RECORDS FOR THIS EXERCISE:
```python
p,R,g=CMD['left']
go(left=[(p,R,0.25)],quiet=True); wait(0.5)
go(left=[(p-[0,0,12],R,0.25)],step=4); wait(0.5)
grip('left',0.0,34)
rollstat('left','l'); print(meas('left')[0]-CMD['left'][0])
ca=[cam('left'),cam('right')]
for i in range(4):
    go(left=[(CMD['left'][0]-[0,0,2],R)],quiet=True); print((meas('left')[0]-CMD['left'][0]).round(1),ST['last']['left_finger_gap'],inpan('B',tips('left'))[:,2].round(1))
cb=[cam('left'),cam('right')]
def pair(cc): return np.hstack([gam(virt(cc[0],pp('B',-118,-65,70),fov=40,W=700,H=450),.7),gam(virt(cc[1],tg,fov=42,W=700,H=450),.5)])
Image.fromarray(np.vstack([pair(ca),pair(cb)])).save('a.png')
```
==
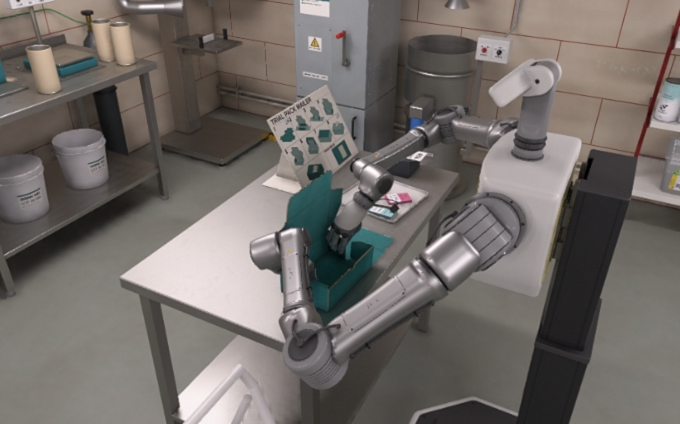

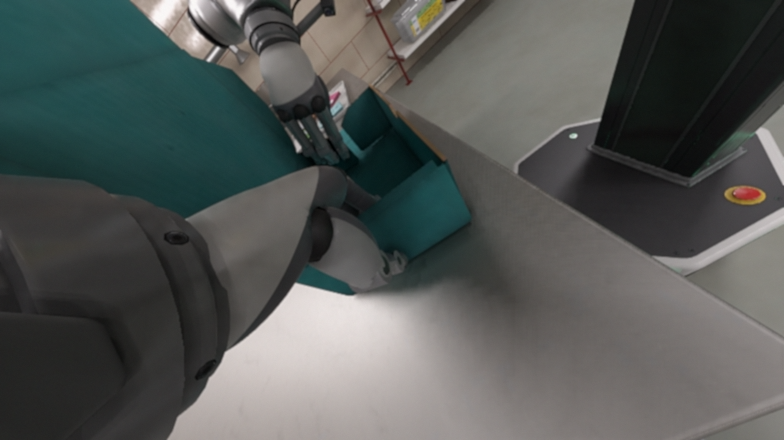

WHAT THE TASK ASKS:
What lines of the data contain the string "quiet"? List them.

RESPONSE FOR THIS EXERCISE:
go(left=[(p,R,0.25)],quiet=True); wait(0.5)
    go(left=[(CMD['left'][0]-[0,0,2],R)],quiet=True); print((meas('left')[0]-CMD['left'][0]).round(1),ST['last']['left_finger_gap'],inpan('B',tips('left'))[:,2].round(1))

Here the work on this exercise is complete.